Contrairement à ce à quoi l’on pouvait s’attendre, Spotify et les autres plateformes souffrent du confinement. Les taux d’écoute sont parfois en chute libre.

Comme beaucoup de monde, les chanteurs et les groupes ont brutalement vu leur activité réduite à néant. Privés de concerts et de tournées, c’est leur gagne-pain qui s’est envolé puisque les ventes de disques ne rapportent plus comme par le passé. Et même si certaines sorties d’albums sont encore à l’ordre du jour, nombre d’entre elles ont été reportées et dans leur sillage les maigres revenus que pouvaient procurer les écoutes en streaming.

Conscientes de la situation, certaines plateformes ont décidé de faire un geste. C’est le cas de Bandcamp, une structure réputée plus transparente que la plupart des autres pour la rémunération des artistes. Elle a décidé de revoir à la baisse le pourcentage qu’elle perçoit sur les ventes digitales. Un geste qui en appelle d’autres aux yeux des musiciens. Dans une pétition lancée sur Internet, ils demandent au leader du secteur, Spotify, en guise de geste de solidarité, de tripler la rétribution accorder habituellement aux artistes écoutés sur sa plateforme et d’apporter une aide financière à Sweet Relief, une structure qui vient en aide aux groupes, chanteurs et autres acteurs de l’industrie musicale.

Dans le Guardian, Spotify déclare avoir pris la mesure de la situation et travailler sur des solutions pour épauler le secteur via un fonds d’aide, le MusiCares. La plateforme annonce aussi avoir ouvert ses publicités à des communications gouvernementales et d’organisations caritatives pour partager des informations, notamment à propos des mesures de sécurité liées à la pandémie. Par contre, point d’augmentation des revenus en vue pour les artistes, en tout cas dans la communication officielle. Pour eux, c’est la spirale infernale, la double peine même.

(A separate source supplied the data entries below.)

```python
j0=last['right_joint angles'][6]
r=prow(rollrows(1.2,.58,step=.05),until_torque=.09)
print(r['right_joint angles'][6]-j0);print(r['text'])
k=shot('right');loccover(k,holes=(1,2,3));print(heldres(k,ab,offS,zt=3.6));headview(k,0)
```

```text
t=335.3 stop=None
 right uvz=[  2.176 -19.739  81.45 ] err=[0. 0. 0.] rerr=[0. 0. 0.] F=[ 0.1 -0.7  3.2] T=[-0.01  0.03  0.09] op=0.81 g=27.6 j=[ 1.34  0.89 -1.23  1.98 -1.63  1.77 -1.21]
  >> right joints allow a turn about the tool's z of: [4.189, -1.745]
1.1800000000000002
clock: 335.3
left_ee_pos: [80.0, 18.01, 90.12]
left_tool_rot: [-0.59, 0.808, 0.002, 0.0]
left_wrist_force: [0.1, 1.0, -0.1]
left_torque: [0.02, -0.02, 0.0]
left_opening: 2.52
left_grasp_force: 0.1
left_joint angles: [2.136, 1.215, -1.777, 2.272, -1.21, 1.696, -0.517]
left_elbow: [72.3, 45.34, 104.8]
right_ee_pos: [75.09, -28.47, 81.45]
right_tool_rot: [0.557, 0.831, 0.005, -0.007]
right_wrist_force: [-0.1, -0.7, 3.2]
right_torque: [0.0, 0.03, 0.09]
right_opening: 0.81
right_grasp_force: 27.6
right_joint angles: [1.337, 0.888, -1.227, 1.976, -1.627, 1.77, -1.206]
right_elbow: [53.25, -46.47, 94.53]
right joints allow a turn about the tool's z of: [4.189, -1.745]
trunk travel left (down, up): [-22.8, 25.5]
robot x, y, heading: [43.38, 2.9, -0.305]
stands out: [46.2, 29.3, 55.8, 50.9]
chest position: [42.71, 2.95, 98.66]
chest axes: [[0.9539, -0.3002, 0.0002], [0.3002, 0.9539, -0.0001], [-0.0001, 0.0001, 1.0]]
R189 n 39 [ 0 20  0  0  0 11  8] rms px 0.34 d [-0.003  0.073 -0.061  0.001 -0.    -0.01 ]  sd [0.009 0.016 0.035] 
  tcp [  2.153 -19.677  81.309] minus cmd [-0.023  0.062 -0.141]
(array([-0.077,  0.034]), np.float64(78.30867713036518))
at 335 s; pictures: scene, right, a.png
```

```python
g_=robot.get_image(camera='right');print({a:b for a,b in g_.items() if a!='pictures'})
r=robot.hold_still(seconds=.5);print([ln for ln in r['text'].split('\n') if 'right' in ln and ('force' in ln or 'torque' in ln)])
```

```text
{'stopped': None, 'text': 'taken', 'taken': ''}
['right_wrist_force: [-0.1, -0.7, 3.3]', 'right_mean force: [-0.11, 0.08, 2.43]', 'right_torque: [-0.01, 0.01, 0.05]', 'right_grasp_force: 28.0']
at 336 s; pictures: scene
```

Moins 23% d'écoutes en Italie

Car contrairement à ce à quoi l’on pouvait s’attendre, le confinement ne pousse pas la population à écouter de la musique en ligne. Aussi étonnant que cela puisse paraître, les chiffres sont en repli, pour ne pas dire en chute libre dans certains pays confinés comme l’Italie. Moins 23 % a calculé le site Quartz ! Là où le top 200 des titres les plus écoutés enregistrait une moyenne de 18,3 millions d’écoutes par jour en février, il n’en comptabilise plus que 14,4 millions depuis le 9 mars, date d’entrée en vigueur du confinement total. L’addition est également lourde aux États-Unis, moins 13,3 %, en Espagne, moins 12,7 % et au Royaume Uni, moins 10,5 %. Elle est moins prononcée par contre en France où la baisse est de l’ordre de 2,5 %.

Quartz avance deux explications à cette désaffection. Il rappelle d’abord que les plus fortes consommations de streaming ont lieu les vendredi et samedi, lorsque les gens sont les plus susceptibles de sortir, ce qu’ils ne peuvent plus faire. Il pointe ensuite l’écoute qui se fait pendant les trajets effectués. Ceux-ci étant parfois réduits à leur plus simple expression dans les pays confinés, le déclin est inéluctable.